Couple Short of A Sixpack

A lot of HDTVs are being returned by Joe (and Josephine) Sixpacks out there, and seeing why illustrates the real-world market is really like.

Yes, there are factors like hyperoptimal lighting and program sources, but this article shows that it’s more than “the picture doesn’t look like the one in the store,” or the favorite “OMG, I just spent $5,000 on a TV set.”

Among other things:

  • People buy HDTVs without having or getting HDTV service.
  • If you think that’s dumb, about two-thirds of households with HDTV think they’re watching HDTV when they aren’t.
  • Many apparently buy EDTVs because they’re cheaper and think they’re getting HDTV when they’re not.
  • “When Comcast asked its customers if you get access by plugging in a cable, “40 percent said they didn’t know.

    Now consider that the vast majority of home computers purchased in the world (and it’s probably not a whole lot better on the business side) are being bought by people who don’t know whether they’re watching HDTV or not, or quite possibly even haven’t figured out yet that cable TV comes through a cable.

    And you wonder why everyone isn’t using Linux?

    To pursuade an audience to do anything, you must first persuade them that they need your product. The computer industry has pretty much done that.

    The second step, however, as your product stops being exotic and becomes an everyday household item, is to then give them your product in forms that they want. This is something the computer industry is not very good at doing. When that’s the case, you’d better make sure that your customers have nowhere else to go, and that the computer industry has been very good at doing.

    The computer industry has been drifting towards the realm of consumer electronics anyway. Now it’s being pushed in that direction by that industry.

    However, it faces a new double whammy. First, as the HDTV stats above indicate, people don’t just desire effortless use from their devices, they demand it. Those watching regular TV and thinking it’s HDTV probably believe that asking their cable company for an HDTV signal is like asking the electricity company for power. That’s their job.

    Second, the computer industry will no longer be competing against itself in this new realm. Their real competition will be against the Sonys and Toshibas and (especially) Samsungs of the world, for whom bringing dumbed-down high tech is a way of life.
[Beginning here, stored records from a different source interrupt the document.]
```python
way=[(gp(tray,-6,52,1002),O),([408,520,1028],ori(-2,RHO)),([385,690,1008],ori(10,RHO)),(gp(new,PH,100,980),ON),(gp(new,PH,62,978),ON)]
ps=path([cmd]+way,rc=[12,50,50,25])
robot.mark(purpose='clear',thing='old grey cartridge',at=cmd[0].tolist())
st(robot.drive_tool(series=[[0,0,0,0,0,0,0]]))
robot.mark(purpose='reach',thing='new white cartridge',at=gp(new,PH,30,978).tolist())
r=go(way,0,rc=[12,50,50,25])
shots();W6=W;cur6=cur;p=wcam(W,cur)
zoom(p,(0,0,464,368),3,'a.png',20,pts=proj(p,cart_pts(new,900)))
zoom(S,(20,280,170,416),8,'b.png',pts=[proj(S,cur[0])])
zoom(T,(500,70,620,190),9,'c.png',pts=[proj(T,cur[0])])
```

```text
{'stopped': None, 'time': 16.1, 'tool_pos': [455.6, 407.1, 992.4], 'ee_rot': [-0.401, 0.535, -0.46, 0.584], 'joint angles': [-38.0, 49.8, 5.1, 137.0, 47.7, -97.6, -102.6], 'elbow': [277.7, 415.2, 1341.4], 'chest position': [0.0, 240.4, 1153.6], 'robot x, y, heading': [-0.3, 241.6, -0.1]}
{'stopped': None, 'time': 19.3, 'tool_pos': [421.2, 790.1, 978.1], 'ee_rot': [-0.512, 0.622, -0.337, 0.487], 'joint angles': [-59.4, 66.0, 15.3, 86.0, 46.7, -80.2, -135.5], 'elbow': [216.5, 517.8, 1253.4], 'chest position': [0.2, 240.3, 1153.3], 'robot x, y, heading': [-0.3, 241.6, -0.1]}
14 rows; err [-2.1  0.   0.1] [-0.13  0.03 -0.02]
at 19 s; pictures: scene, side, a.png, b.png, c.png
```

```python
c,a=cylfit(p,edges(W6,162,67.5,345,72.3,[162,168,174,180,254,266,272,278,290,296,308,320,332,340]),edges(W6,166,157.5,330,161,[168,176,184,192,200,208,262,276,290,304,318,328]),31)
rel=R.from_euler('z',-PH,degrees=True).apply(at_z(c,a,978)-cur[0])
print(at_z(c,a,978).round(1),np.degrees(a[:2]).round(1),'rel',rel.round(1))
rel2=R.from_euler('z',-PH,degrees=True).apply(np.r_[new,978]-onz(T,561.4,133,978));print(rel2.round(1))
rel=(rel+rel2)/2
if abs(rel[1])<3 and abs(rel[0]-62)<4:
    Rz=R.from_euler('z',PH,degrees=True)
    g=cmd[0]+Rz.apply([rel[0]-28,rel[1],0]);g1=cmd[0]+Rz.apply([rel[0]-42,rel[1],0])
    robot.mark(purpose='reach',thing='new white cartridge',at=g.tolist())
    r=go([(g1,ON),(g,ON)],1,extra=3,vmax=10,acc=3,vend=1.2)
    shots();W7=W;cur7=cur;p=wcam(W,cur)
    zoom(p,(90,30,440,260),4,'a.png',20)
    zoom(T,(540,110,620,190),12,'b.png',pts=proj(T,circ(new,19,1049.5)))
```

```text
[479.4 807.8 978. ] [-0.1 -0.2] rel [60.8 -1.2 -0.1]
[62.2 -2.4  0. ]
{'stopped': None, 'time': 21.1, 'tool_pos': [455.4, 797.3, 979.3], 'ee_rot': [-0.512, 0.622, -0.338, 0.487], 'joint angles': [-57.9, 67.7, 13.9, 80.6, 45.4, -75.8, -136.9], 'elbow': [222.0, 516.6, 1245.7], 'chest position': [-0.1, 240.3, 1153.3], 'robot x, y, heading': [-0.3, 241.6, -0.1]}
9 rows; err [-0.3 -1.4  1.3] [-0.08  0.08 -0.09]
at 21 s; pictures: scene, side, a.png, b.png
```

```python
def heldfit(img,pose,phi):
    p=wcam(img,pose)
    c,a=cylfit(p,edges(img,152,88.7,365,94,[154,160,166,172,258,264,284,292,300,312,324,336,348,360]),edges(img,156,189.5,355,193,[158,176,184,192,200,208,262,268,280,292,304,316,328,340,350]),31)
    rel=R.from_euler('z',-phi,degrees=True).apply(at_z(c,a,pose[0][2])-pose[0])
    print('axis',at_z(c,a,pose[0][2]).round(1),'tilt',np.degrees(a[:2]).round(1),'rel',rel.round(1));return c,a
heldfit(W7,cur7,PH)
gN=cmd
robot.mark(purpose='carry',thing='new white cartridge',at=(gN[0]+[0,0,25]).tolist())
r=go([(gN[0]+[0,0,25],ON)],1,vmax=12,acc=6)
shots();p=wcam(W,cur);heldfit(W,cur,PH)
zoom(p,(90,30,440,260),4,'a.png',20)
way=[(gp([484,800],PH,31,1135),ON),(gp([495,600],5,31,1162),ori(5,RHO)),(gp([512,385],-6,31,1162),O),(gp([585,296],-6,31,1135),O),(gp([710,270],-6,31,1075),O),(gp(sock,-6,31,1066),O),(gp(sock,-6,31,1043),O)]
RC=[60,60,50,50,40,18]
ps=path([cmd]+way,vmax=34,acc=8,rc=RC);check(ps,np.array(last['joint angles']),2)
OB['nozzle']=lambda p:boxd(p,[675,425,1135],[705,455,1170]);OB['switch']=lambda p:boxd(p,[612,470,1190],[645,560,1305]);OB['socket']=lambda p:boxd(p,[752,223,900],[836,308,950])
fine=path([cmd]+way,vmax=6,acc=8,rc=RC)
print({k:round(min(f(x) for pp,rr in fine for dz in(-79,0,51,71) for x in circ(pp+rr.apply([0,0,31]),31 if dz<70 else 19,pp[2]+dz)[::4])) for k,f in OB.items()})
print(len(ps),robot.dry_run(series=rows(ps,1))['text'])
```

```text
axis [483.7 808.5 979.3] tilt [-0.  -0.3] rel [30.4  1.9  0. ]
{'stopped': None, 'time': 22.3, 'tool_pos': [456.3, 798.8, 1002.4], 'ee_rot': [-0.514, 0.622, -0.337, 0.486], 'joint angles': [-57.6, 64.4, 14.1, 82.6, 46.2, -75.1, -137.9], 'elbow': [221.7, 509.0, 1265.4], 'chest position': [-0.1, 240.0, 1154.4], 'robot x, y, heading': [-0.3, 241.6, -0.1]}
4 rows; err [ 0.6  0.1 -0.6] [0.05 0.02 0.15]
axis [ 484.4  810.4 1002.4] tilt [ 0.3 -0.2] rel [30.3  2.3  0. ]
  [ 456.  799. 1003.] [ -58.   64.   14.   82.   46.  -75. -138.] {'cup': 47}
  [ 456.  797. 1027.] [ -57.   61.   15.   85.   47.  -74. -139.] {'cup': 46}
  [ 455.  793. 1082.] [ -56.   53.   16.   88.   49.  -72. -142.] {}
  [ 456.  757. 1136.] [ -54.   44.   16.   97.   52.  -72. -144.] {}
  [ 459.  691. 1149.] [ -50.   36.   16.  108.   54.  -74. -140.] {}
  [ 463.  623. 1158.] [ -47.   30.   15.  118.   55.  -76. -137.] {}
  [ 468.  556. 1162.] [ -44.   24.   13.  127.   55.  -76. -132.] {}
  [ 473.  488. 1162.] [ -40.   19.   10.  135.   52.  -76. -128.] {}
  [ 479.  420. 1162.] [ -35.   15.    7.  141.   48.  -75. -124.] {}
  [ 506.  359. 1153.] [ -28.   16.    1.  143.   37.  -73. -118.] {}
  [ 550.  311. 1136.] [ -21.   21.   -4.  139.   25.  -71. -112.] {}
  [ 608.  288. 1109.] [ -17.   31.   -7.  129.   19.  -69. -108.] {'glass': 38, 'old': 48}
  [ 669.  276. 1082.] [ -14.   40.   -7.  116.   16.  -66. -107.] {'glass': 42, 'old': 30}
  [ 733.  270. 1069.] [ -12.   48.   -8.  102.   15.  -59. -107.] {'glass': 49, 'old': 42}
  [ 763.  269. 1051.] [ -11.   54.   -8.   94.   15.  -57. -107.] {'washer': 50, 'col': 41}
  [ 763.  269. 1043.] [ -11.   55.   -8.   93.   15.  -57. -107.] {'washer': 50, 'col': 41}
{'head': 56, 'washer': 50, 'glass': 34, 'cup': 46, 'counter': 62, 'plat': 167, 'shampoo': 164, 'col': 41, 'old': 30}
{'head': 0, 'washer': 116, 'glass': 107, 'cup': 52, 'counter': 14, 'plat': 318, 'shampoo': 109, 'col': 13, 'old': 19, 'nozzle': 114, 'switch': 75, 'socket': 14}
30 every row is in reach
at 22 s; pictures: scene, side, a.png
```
    Ten years from now, it’s hard to see how the computer the average person uses is going to look like anything Wintel would be inclined to come up with. There’s too much corporate culture, too many vested interests, too much geekiness wrapped up into the heart and soul of these companies for them to kill their old selves and be reborn, just like IBM couldn’t bring itself to suicide its mainframe industry and culture in favor of the PC.

    Oh, there will be PCs around ten years from now, just like there are mainframes today. There just will be a lot fewer than there are today, congregated in niche areas where people really need (and can pay for) immense firepower.

    It’s quite possible we’ll see what I’ll call the “gaming workstation” for those in their twenties and thirties who have plenty of disposable income to focus on them.

    But ten years from now, the typical computer used by the typical person will be in a cellphone, and built into a TV set and some little recording box and probably a couple other items we can’t even imagine today.

    They’ll take all kinds of forms. Some (probably most) will have dedicated hardware meant to handle just a few functions. Others will be more general purpose, but major in one particular function. Others will be like today’s PDAs on steroids and in cellphones. And they’ll all be a lot easier to use than what we have today, they’ll be dirt cheap so people can have a lot of different ones to do different things, and nobody’s going to know who makes the chips, these will be Samsungs or Sonys or Somebody Elses.

    Can companies like Intel and Microsoft and HP adopt to this new world? I doubt it.

    It’s understandable why somebody like Bill Gates might have a problem reinventing himself, one gets fixed in one’s way as one gets older.

    What I find a lot more disconcerting are people who I know are young, sometimes even under twenty, who seem as rigid and “what is must be what it will be” as Mr. Gates might end up proving to be.

    Just what are these people going to do the rest of their lives when they’re twenty-eight or thirty wben this happens?

    All technologies start off geeky. Automobiles, radios, TVs, you name it, they all required some (and sometimes quite considerable) effort and skill to initially use.

    Eventually, though, to become universally accepted, all these technologies had to become a lot easier to use, and when they did, the skills needed to operate the early versions became as obsolete as the devices. Who needed a crystal radio whiz in 1950?

    And this is a good thing, because it means less effort from everyone, even the crystal radio whizzes.

    In other words, the geeky users are always the pioneers in any new consumer field, but they always give way to the (relatively speaking) dummies simply because there’s a lot more dummies with a lot more money than there are geeks.

    Obviously, if somebody’s major involvement with computing is playing Doom 3, the changes I’m talking about will have little if any real impact on his or her life.

    But for those who plan to make a life out of computing, one way or the other, and think PCs are forever, well, there’s a bunch of mainframe COBOL programmers out there who thought exactly the same when they were young, too, and COBOL gigs are hard to find these days.

    Whatever the future brings, it won’t be more of the same. The only constant in life is change, and when you stop changing, you start dying. Stay open and stay flexible.